There are few people in the United States more vulnerable than abused and neglected children. Tragically, these often-invisible children are made even more invisible when something looms so large over our collective thinking as does COVID-19 (coronavirus).

Rest assured, COVID-19 did not take God by surprise. Nor has it caused Him to withdraw His calling on our lives to love our neighbors as ourselves…including our youngest neighbors who are in, or are on the edge of, foster care. Pure and undefiled religion – caring for widows and orphans in their distress — is not redefined in the age of COVID-19 (coronavirus) .

Safe Place at School

There are many ways the COVID-19 (coronavirus) pandemic affects, or might affect, children and families who are either in the foster care system or are at risk of being so. The effects of the pandemic might put children at increased risk in ways that might not be so obvious.

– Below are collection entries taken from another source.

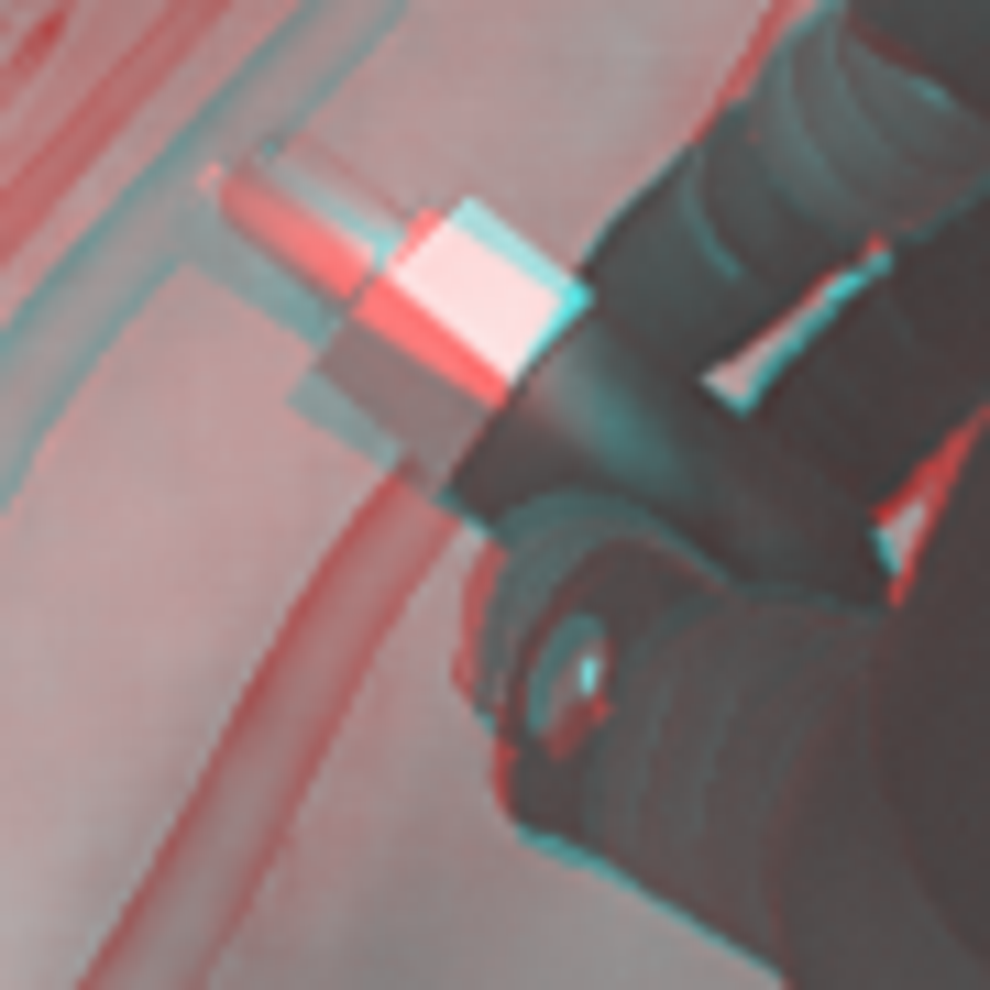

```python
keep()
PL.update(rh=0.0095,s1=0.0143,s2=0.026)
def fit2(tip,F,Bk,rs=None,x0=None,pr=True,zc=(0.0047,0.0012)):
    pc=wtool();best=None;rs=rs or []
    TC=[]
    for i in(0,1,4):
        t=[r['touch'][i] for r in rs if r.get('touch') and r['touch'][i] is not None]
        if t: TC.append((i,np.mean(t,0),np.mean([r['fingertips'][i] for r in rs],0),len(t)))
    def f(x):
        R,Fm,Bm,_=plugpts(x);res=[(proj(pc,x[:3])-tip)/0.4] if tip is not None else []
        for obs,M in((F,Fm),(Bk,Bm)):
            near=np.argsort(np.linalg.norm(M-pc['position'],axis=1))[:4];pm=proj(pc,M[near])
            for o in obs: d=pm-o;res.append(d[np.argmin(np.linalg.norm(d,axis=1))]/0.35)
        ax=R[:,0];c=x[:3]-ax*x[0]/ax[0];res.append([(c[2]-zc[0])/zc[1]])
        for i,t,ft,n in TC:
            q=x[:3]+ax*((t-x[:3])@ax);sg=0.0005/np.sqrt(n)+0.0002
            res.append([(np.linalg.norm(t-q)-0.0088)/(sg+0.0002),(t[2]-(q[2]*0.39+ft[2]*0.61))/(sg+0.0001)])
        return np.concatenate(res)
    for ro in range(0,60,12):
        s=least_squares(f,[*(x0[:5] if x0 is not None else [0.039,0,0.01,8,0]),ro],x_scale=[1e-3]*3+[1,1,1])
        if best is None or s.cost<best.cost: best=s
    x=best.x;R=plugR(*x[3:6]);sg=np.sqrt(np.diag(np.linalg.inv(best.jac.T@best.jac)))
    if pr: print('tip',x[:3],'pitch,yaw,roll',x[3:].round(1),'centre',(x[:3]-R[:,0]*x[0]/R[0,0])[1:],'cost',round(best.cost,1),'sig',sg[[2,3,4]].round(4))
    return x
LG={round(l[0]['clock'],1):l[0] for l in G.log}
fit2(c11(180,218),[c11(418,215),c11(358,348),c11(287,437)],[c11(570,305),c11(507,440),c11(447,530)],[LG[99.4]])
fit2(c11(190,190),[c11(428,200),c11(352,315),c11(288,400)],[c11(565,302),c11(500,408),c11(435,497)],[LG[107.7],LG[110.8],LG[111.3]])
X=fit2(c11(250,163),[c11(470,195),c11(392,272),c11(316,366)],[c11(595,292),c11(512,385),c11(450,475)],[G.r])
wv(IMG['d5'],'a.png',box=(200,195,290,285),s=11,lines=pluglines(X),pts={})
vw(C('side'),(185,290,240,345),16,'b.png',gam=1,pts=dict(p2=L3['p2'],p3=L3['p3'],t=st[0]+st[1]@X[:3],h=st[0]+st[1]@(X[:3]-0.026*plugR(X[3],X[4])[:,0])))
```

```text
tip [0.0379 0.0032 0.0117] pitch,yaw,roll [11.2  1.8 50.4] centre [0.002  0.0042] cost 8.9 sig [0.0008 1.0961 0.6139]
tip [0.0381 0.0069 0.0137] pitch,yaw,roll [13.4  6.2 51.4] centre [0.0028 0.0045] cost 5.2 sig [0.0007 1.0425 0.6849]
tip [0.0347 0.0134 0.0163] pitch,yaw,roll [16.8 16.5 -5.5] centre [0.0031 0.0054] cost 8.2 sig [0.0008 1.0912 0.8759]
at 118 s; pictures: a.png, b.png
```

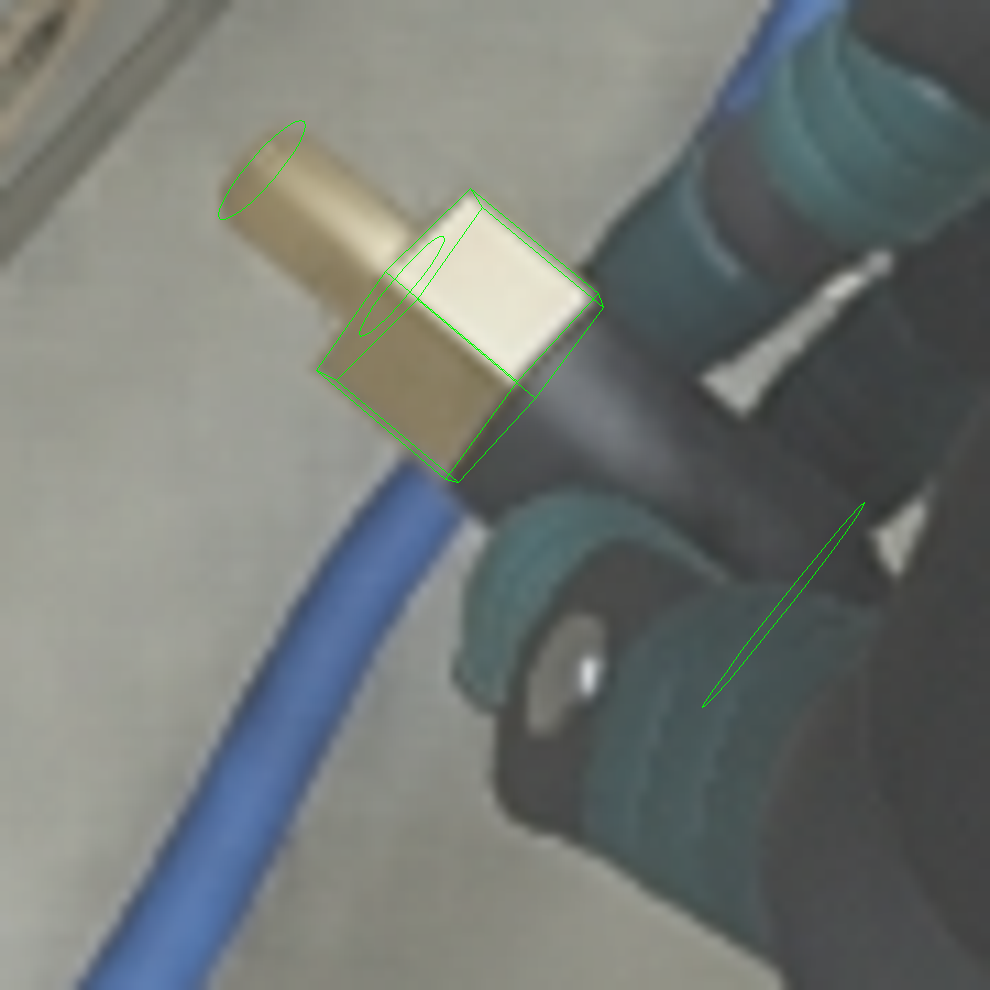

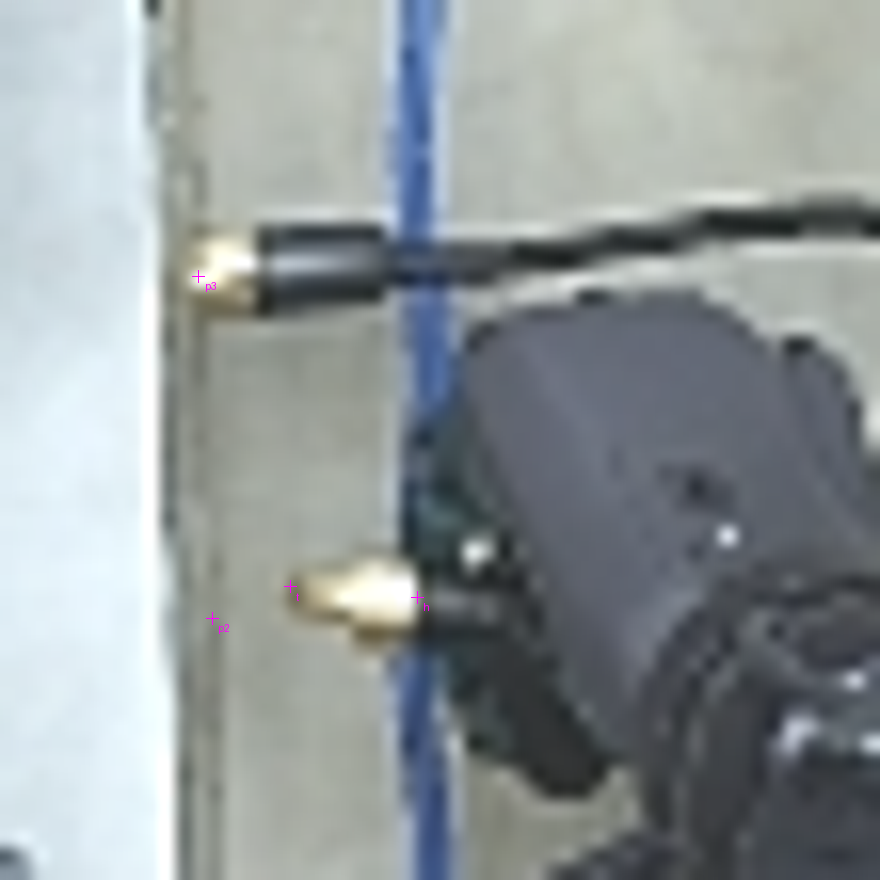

When schools began closing, one could almost hear the cheers of children’s voices all across the nation. For many children, the idea of staying in the comfort of their own homes instead of getting up early and going to work hard in school all day is very appealing.

Teaching High Five Kid in Foster Care

For other children, however, the opposite is true. For some children, who come from homes marked by abuse, neglect, substance abuse, domestic violence, and other dysfunction, school was perhaps the only safe place they had. In their teachers, they had loving, caring adults who wanted to help them thrive, who didn’t harm them, who could look after them and perhaps even detect signs of abuse or neglect and protect them from further harm. They also had opportunities to safely talk to others about what they were enduring at home.


With school taken away from them, these children now not only lack their safety nets, but they are left at home for hours on end with abusive and/or neglectful parents, who may find themselves experiencing more stress due to the children’s constant presence, or perhaps due to financial concerns, and more. The increased stress puts these children at higher risk for abuse, and without school, they are less able to tell anyone they can trust about it.

Ways You Help During This Time

Will you join us in praying for children and families such as these? Pray that parents and caretakers will not take their stress out on their children, that they will provide for their children and love them as God calls them to, and that they will provide a safe home for their children in which they can thrive. For those children who are abused and/or neglected, pray that they will be known. Pray that others will hear or see something and call the appropriate authorities. Pray that the children can find safe adults and tell them that they are being harmed and pray that the children will be removed from their abusive homes and placed into safe homes with loving families.

In addition to praying, we would ask that you be extra vigilant in these times. Look out for signs of abuse and neglect. Listen for the quiet cries of children who suffer behind closed doors. If you suspect abuse or neglect, call the child abuse hotline in your area (or call the national hotline at 1-800-4-A-CHILD). Be your brother’s keeper in these difficult times. Children’s lives and well-being depend on the rest of us being hyper-vigilant by looking and listening and acting on what we see and hear.